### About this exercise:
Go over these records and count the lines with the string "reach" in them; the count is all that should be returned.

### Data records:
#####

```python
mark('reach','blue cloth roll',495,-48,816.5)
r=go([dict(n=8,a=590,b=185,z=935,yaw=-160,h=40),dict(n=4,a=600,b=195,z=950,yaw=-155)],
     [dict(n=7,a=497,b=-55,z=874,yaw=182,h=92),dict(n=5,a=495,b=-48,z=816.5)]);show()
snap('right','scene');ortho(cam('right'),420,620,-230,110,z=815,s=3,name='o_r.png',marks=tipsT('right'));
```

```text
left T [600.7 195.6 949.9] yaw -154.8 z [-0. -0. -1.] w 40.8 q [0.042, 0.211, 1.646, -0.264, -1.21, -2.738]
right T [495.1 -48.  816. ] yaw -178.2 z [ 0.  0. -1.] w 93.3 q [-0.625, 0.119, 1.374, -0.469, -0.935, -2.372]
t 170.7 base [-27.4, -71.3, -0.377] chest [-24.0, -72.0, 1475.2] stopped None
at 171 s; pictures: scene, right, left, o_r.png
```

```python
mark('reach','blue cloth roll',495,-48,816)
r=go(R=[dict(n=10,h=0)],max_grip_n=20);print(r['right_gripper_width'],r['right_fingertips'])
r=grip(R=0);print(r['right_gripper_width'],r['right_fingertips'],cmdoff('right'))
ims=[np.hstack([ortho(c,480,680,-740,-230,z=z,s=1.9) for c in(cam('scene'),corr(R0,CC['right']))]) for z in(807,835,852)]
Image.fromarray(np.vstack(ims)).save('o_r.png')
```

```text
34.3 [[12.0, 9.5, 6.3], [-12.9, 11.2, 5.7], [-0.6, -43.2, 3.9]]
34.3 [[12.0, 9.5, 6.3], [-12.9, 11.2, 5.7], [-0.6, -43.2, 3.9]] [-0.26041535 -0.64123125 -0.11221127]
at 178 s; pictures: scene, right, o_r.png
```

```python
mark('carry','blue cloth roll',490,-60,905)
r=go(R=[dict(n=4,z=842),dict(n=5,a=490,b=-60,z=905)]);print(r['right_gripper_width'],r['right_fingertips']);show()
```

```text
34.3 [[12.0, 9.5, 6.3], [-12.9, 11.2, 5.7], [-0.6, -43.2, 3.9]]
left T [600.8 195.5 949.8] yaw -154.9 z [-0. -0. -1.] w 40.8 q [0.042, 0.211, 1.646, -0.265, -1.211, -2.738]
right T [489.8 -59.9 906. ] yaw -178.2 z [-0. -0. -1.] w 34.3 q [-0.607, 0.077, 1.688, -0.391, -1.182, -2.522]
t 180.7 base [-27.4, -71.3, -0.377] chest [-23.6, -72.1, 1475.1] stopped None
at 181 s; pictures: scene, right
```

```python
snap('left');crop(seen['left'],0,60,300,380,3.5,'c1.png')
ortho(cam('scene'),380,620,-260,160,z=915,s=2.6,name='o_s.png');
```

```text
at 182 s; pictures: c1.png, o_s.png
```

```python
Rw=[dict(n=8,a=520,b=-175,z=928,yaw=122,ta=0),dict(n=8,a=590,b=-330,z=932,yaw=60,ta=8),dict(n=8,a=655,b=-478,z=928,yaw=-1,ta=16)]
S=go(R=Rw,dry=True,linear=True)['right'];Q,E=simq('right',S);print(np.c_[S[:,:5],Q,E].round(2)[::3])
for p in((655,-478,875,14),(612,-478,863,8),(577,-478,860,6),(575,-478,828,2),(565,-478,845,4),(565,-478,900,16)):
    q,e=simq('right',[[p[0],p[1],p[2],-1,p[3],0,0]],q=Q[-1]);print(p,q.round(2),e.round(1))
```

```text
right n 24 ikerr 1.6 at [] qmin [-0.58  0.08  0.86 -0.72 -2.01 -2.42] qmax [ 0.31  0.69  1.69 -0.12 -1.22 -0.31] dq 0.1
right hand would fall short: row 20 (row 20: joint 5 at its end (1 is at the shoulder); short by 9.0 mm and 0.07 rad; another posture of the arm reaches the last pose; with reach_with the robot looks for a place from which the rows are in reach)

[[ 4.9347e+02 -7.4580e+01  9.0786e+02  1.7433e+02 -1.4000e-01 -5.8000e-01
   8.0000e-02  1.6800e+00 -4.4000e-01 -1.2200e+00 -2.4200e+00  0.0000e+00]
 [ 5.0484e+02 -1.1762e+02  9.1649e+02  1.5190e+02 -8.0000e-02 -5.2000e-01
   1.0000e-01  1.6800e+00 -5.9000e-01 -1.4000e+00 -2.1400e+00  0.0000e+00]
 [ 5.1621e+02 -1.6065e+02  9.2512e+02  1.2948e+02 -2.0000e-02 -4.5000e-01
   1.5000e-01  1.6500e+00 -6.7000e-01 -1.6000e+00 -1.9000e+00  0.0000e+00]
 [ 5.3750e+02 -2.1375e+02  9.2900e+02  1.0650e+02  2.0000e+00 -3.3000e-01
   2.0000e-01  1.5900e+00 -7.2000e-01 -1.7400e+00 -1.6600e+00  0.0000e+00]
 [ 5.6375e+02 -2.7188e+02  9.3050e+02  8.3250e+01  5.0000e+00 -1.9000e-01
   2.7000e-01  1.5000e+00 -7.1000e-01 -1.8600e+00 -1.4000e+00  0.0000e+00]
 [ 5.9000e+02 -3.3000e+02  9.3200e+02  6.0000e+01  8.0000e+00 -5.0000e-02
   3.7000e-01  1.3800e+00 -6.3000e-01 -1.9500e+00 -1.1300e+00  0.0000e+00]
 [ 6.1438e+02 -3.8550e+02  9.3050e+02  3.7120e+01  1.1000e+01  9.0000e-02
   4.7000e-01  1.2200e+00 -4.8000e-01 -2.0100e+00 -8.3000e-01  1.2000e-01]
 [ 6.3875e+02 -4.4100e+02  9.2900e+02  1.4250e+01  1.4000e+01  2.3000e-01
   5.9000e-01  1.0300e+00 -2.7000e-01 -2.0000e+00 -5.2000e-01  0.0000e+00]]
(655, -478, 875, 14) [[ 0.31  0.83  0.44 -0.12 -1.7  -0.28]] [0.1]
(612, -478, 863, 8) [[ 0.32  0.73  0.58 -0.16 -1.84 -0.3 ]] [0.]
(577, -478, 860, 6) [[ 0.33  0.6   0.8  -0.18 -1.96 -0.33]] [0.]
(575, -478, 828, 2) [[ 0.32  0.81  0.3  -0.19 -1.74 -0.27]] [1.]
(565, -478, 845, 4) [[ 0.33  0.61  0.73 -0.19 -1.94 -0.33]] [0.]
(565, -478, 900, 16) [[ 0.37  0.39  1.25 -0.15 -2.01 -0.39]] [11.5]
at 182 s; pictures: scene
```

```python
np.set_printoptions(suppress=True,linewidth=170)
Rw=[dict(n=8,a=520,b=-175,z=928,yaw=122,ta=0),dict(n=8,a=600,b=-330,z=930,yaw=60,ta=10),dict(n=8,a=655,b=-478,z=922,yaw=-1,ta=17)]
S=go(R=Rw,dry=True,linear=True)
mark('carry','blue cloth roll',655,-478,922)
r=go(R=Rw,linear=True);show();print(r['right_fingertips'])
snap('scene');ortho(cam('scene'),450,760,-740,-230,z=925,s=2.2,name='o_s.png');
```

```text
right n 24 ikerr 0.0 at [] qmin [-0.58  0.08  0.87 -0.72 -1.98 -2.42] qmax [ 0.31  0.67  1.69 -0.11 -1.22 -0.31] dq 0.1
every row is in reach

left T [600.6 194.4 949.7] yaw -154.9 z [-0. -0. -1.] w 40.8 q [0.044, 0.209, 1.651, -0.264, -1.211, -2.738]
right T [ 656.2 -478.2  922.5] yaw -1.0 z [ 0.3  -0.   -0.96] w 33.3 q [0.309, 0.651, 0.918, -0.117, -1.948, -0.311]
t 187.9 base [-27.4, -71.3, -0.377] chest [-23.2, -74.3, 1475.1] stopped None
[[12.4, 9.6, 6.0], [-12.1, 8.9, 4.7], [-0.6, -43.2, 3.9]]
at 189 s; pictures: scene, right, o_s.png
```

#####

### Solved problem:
4